The “reason or motivation” need not be an explicit teaching that the claimed compound will have a particular utility; it is sufficient to show that the claimed and prior art compounds possess a “sufficiently close relationship . . . to create an expectation,” in light of the totality of the prior art, that the new compound will have “similar properties” to the old.

Once such a prima facie case is established, it falls to the applicant or patentee to rebut it, for example with a showing that the claimed compound has unexpected properties.

if it is known that some desirable property of a mixture derives in whole or in part from a particular one of its components, or if the prior art would provide a person of ordinary skill in the art with reason to believe that this is so, the purified compound is prima facie obvious over the mixture even without an explicit teaching that the ingredient should be concentrated or purified.

Ordinarily, one expects a concentrated or purified ingredient to retain the same properties it exhibited in a mixture, and for those properties to be amplified when the ingredient is concentrated or purified; isolation of interesting compounds is a mainstay of the chemist’s art. If it is known how to perform such an isolation, doing so “is likely the product not of innovation but of ordinary skill and common sense.” KSR, 127 S. Ct. at 1742.
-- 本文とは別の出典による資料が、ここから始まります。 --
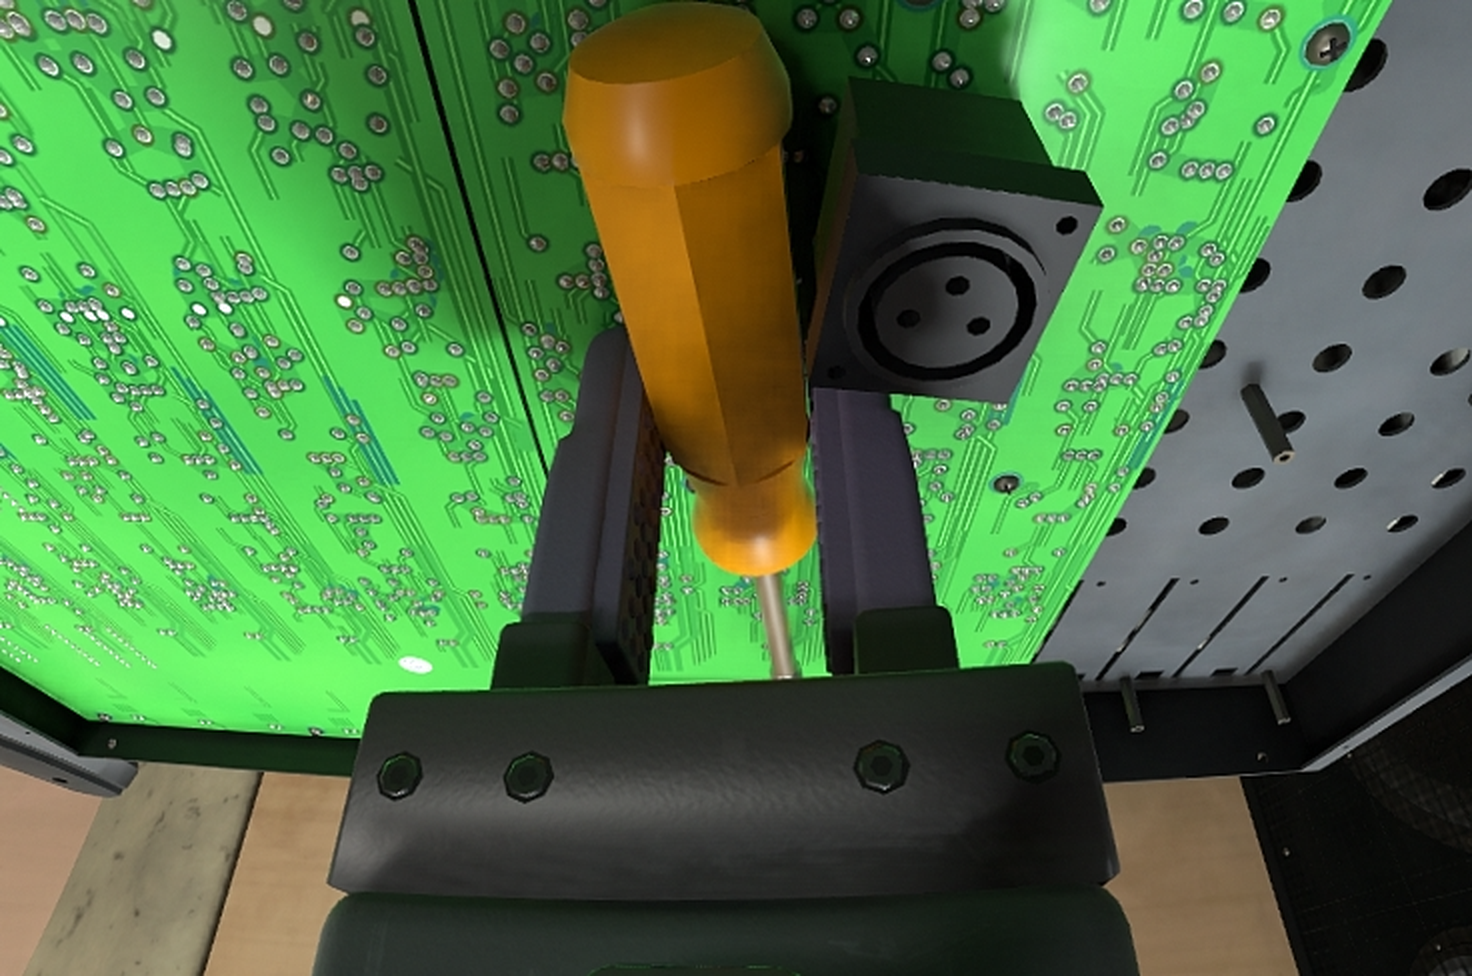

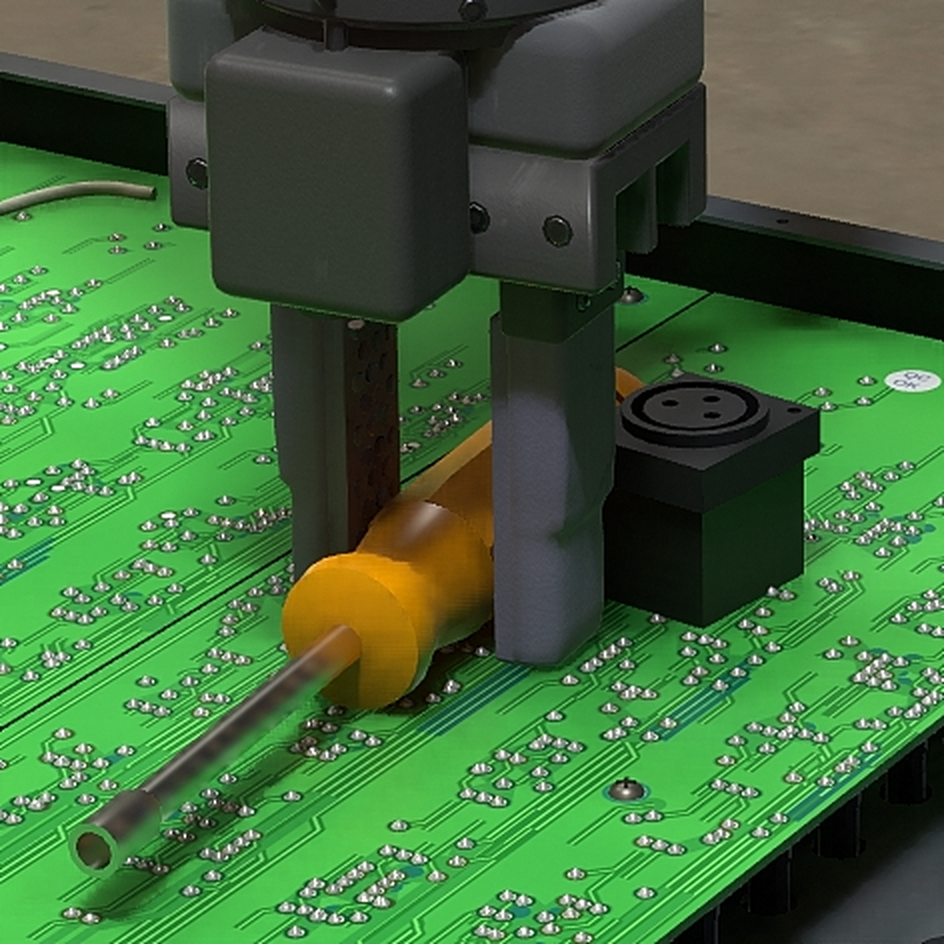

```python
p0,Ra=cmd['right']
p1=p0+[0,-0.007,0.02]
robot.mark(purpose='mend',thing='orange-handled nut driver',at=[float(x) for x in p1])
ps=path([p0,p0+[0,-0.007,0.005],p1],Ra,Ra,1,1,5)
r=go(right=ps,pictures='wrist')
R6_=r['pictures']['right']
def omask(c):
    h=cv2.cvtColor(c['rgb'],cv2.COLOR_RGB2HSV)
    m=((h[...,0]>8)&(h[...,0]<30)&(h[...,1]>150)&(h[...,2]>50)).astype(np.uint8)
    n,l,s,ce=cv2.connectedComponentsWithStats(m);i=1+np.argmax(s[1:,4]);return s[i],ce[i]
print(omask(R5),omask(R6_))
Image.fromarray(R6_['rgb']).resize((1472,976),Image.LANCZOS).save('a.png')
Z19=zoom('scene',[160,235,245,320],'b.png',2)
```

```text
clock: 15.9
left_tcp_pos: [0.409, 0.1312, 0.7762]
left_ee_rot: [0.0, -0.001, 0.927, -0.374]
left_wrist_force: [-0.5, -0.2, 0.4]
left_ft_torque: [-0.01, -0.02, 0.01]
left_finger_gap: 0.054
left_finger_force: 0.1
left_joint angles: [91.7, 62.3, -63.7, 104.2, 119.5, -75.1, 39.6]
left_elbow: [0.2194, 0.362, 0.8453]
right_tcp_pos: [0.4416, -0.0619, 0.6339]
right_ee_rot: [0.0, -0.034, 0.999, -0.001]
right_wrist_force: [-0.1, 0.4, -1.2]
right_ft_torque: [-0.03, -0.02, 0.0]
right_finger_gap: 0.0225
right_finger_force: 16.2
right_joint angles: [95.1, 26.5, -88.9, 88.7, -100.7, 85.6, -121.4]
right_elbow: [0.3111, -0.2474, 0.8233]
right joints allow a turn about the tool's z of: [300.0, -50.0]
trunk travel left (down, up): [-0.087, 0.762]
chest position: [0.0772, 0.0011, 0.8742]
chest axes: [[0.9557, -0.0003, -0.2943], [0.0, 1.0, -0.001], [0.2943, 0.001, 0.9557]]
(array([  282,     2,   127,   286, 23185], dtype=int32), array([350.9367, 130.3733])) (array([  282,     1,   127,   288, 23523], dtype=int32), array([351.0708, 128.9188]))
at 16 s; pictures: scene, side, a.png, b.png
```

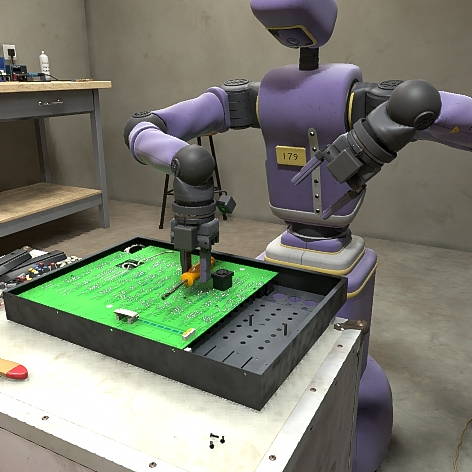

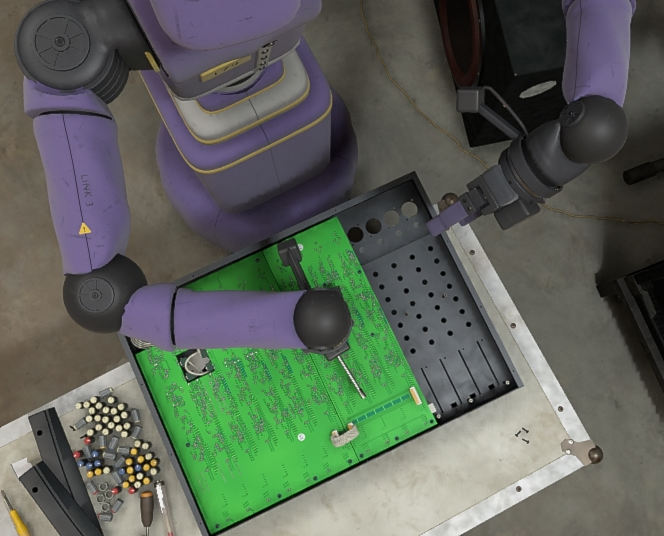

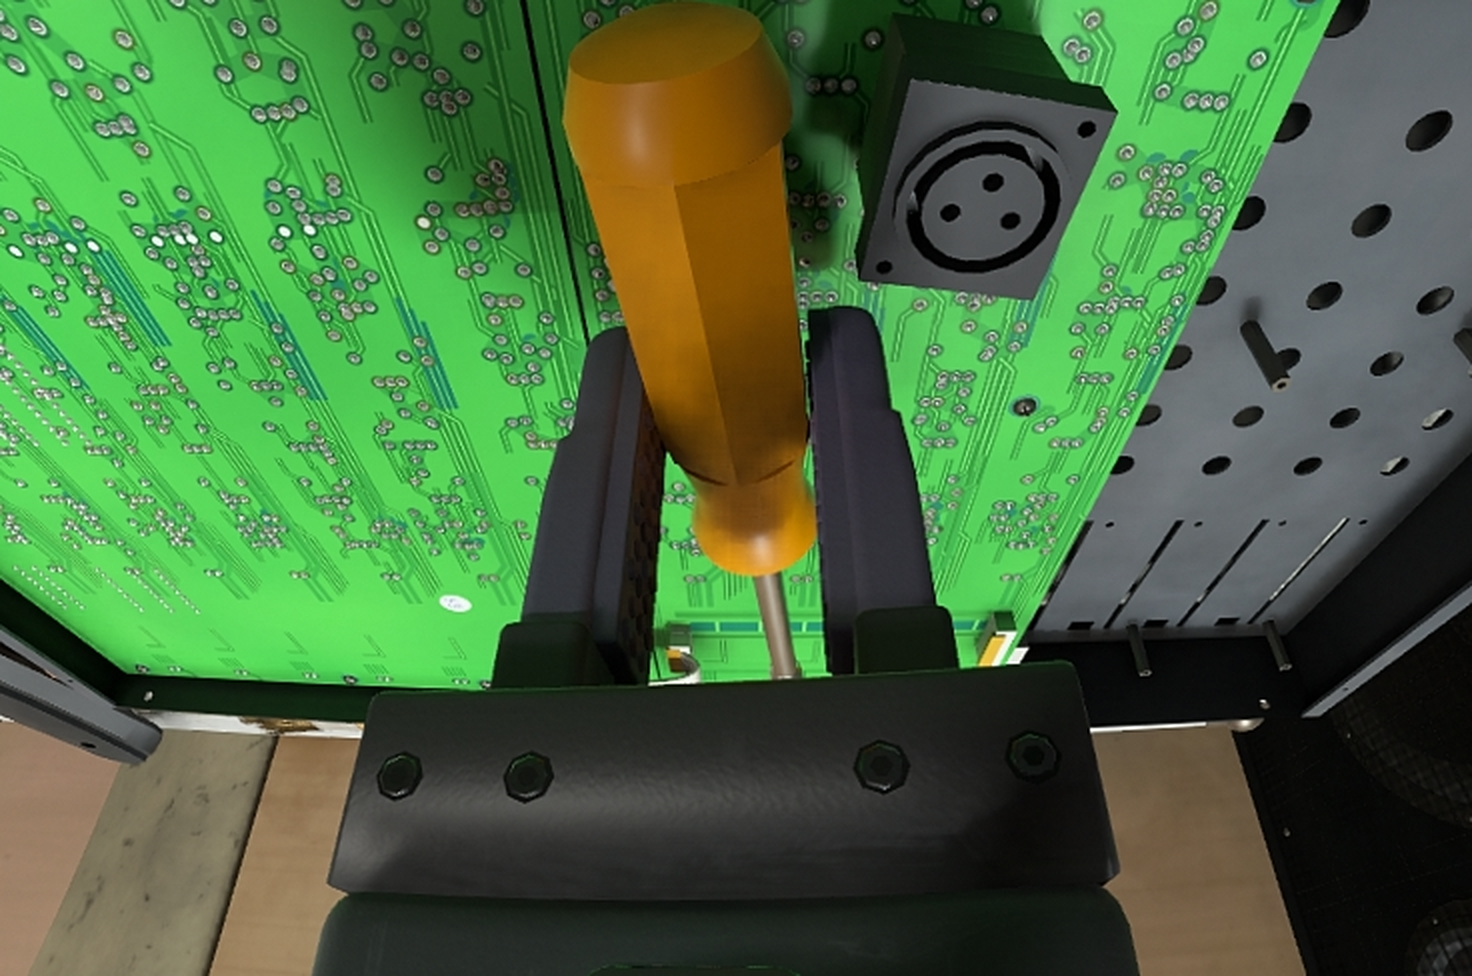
上記自明性判断の考え方に基づき、CAFCは本事案を下記のように当てはめ判断した。

The SCH 31925 composition contained only the 5(S) and SSSSR stereoisomers of ramipril. Importantly, these forms differ by the configuration of only one carbon atom, and that atom is not one of the “bridgehead” carbons. Rather, that carbon atom is in the part of the ramipril molecule that is common to the enalapril molecule. In enalapril, as in captopril and BPP5a before it, all of the stereocenters are in the S configuration; the Merck article taught that the SSS configuration of enalapril is 700 times as potent as the SSR form. The close structural analogy between 5(S) and SSSSR ramipril and SSS and SSR enalapril would have led a person of ordinary skill to expect 5(S) and SSSSR ramipril to differ similarly in potency. Moreover, the ’944 patent specifically taught that stereoisomers of ramipril “can be separated by conventional chromatographic or fractional crystallization methods.” ’944 patent, col. 10, ll. 28–31. Aventis’s protestations notwithstanding, there is no evidence that separating 5(S) and SSSSR ramipril was outside the capability of an ordinarily skilled artisan.

The prior art supporting prima facie obviousness included the SCH 31925 mixture, and so Aventis must show that 5(S) ramipril had unexpected results not over all of its stereoisomers, but over that mixture, which did not contain the RRSSS form.

'712特許は自明。侵害と判断した地裁判断を覆した。

【コメント】
光学異性体の非自明性が争われたケース。
特許権者は、異性体の分離困難性及びunexpected resultsを示すことができず、prima facie obviousnessを反証することができなかった。この反証材料があるかどうかが光学異性体の非自明性を認めうる決め手のようである。
上記判決は、KSR事件(自明性判断に関する最高裁判決)後における米国での光学異性体の自明性判断のボーダーラインを検討するために参考になると考えられる。